YAKO LIMITED & Another v DR. PETER OKINS RAKWACH [2010] KEHC 1570 (KLR)
Full Case Text
REPUBLIC OF KENYA
IN THE HIGH COURT OF KENYA
AT NAKURU
Civil Appeal 204 of 2009
YAKO LIMITED……………………………….1ST APPLICANT
VEERAL SURESH CHANDRA SHAH……2ND APPLICANT
VERSUS
DR. PETER OKINS RAKWACH………….….RESPONDENT
RULING
The applicants have filed this appeal to challenge the decision of the court below in Nakuru C.M.C.C.No.1169 of 2004 in which the court awarded to the respondent Kshs.269,393. 98 with costs.In the meantime, the applicants have brought the present motion for temporary orders of stay of execution pending determination of this appeal.The application is grounded on the fact that the court below declined to grant a similar application; that the respondent has now threatened to execute; that the applicants will suffer substantial loss; that the applicant is willing to furnish security as may be ordered.

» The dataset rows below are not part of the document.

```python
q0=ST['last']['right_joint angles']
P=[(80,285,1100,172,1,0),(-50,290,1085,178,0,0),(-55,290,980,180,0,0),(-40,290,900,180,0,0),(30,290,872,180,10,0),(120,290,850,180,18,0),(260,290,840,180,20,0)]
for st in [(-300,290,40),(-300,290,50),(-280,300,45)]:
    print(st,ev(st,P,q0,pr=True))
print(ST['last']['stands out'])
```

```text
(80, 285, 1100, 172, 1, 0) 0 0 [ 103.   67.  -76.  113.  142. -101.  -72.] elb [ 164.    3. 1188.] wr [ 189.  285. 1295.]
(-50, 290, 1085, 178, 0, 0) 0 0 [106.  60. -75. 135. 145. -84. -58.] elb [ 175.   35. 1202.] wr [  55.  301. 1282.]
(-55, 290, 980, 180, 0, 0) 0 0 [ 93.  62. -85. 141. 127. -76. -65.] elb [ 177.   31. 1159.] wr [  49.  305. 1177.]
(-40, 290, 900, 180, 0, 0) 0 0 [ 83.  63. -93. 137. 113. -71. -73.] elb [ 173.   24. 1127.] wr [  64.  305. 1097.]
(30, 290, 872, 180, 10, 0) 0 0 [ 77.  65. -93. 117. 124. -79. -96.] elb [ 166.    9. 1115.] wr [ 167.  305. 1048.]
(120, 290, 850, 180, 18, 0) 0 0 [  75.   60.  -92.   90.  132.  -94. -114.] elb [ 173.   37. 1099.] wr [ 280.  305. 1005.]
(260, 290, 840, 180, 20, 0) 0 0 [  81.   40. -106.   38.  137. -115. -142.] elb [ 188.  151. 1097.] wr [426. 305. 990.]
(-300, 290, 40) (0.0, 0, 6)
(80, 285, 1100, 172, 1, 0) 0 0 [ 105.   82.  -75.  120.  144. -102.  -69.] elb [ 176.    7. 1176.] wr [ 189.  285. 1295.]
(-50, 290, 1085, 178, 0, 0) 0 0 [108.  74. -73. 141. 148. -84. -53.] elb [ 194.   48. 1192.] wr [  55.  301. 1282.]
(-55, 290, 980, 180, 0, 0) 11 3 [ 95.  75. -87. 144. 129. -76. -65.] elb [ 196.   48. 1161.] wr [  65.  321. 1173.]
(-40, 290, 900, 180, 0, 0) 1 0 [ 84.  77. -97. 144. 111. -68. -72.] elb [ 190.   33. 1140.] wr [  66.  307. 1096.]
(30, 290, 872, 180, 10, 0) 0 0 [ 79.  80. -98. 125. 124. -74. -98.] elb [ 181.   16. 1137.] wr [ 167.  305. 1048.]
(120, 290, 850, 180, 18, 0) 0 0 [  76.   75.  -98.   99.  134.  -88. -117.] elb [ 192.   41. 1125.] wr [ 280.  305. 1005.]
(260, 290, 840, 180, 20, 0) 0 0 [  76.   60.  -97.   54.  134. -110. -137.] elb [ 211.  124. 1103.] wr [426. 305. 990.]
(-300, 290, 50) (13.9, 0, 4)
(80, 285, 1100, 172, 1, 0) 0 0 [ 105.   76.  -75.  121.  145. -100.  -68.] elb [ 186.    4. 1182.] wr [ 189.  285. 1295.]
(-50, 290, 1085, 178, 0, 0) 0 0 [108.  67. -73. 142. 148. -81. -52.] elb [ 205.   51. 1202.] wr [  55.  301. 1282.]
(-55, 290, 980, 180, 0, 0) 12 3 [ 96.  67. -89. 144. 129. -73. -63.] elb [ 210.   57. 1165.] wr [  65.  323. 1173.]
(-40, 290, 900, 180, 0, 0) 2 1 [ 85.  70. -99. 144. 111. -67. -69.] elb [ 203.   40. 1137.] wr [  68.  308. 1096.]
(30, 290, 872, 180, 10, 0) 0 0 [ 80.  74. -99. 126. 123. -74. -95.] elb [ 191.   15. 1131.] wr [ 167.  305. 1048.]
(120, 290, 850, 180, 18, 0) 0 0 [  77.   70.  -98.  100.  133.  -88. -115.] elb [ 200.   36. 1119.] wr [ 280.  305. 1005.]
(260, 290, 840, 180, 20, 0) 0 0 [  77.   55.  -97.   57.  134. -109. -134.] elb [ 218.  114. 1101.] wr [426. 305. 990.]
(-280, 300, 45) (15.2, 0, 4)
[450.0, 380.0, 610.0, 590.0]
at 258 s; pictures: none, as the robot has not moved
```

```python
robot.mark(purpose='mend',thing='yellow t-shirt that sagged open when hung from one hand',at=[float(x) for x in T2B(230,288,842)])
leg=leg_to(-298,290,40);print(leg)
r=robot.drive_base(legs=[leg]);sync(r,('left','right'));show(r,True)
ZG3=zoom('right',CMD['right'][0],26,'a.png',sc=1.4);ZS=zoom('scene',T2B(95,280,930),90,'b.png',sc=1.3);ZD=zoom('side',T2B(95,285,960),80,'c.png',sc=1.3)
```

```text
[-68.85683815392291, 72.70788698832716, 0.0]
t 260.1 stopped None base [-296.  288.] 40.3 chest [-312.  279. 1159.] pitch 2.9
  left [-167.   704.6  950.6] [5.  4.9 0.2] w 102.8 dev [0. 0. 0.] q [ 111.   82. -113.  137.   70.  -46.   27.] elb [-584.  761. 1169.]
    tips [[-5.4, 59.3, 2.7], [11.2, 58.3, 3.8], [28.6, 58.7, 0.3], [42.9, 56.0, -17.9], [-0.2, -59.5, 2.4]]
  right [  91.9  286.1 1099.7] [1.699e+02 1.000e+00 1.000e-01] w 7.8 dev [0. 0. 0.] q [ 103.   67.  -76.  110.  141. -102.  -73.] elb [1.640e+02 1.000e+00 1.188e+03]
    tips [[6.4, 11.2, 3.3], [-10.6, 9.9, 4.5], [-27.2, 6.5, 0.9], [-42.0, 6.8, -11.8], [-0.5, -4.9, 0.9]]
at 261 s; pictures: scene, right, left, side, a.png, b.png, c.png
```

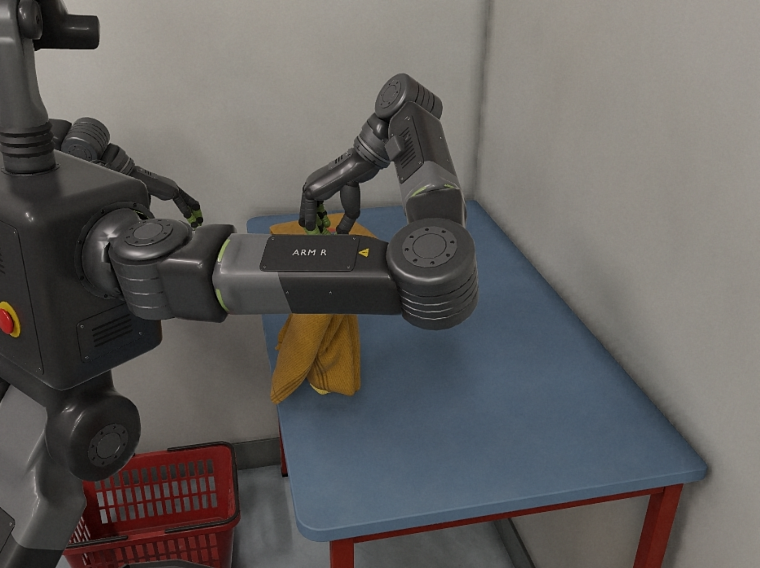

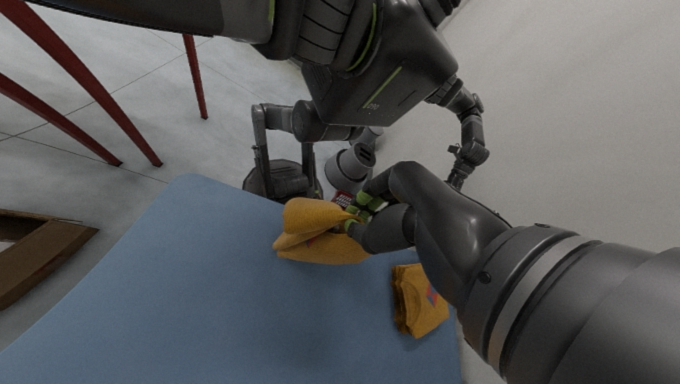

The respondent opposed the application arguing that he has the capacity to refund the decretal sum if paid over and in the event the appeal was to succeed.
These grounds were argued before me by counsel for both parties who also cited authorities in support of their respective cases.It was submitted before me that the sum due is Khs.542,780. 98.
An order of stay in terms of Order 41 rule 4 of the Civil Procedure Ruleswill not be granted unless:
i)the court is satisfied that substantial loss may result to the applicant
ii)the applicant offers to provide security as may be ordered, and
iii)the application for stay is brought without unreasonable delay
Starting with the last ground, it has been conceded thatthe application was brought timeously.I find that that is so.The applicants have expressly stated that they are willing and able to abide by any condition as to security.
On The substantial loss, the concern in an application for stay is to ensure that the party who has appealed is not made to lose before the appeal is determined while at the same time bearing in mind that the successful litigants are not unnecessarily kept away from the enjoyment of the fruits of their judgment.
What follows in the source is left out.